Credit:  By Mike Polhamus | May. 10, 2017 | vtdigger.org ~~

Vermont’s wind turbines drew emotional testimony before the Public Service Board last week, as board members sought public input on proposed new rules that some say will prevent further wind development in the state.

The board proposes to dramatically restrict the volume of sound that wind turbines are allowed to emit. The board will take public comment through Thursday on the draft regulations.

The board has proposed limits of 35 decibels at night and 42 decibels during the day, as measured outside neighboring homes. Most turbines today are subject to a 45-decibel sound limit outside neighboring homes and a 30-decibel limit measured inside neighbors’ homes.

Because decibels are measured logarithmically, an increase of 10 decibels represents a 10-fold increase in the power of sound.

One critic of the proposed standard measured sound levels inside the auditorium where the hearing was held; when no one spoke, the room’s ambient sound level measured 42 decibels.

But numerous wind power opponents, including Swanton resident John A. Smith, said that even the proposed standards would allow wind turbines to produce unacceptable sound volumes.

Smith told the board he spent the last three years studying wind turbine sound. Wearing the neon-green vest that wind power opponents have adopted to identify themselves in public hearings, Smith told the PSB that wind turbines kill people.

The turbines “bring with them a lot of medical problems – dangerous ones, some including death,” Smith said.

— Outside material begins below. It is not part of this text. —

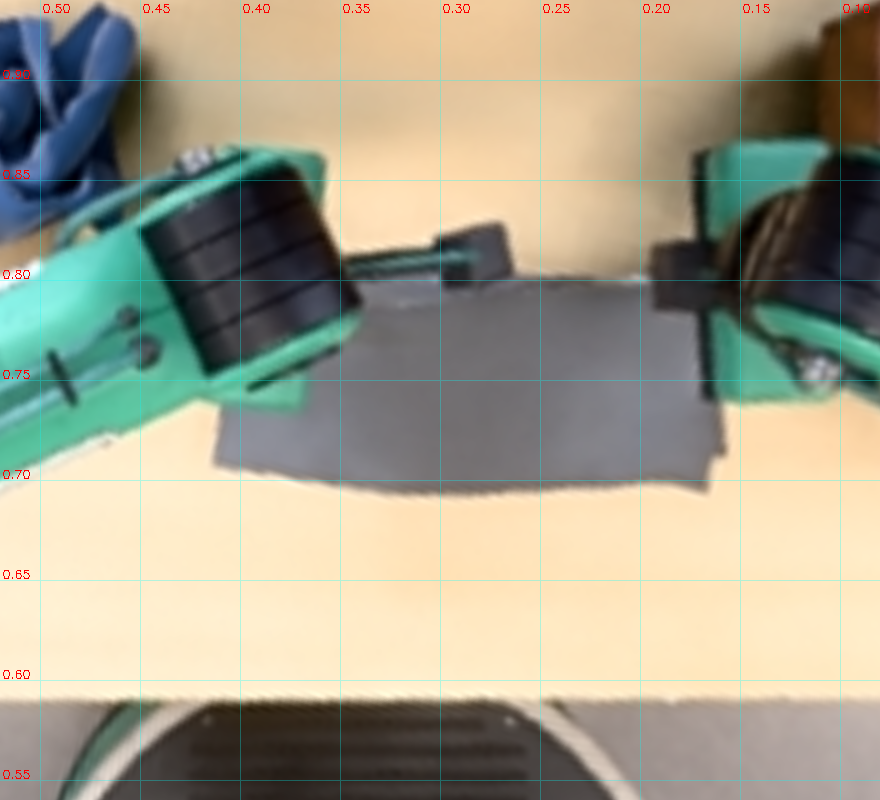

“To put a project in where [proponents] know they’re creating medical problems, and possibly death, to me I’d have to consider that that you’re knowingly committing genocide, and as far as I know, genocide is still illegal,” Smith said.

He did not elaborate on how he believed deaths occurred.

Just before Smith testified, former Lt. Gov. Brian Dubie told board members that Vermonters had become “collateral damage” to the wind industry.

Bill Dunkel, of the Windham planning commission, told the Public Service Board that wind turbines cause health problems. He urged the board, “for the sake of protecting public health,” to set the ultimate wind turbine sound limit at 35 decibels.

Vermont Health Commissioner Harry Chen said as recently as last year that no current scientific research has established a causal link between wind turbines and adverse health effects.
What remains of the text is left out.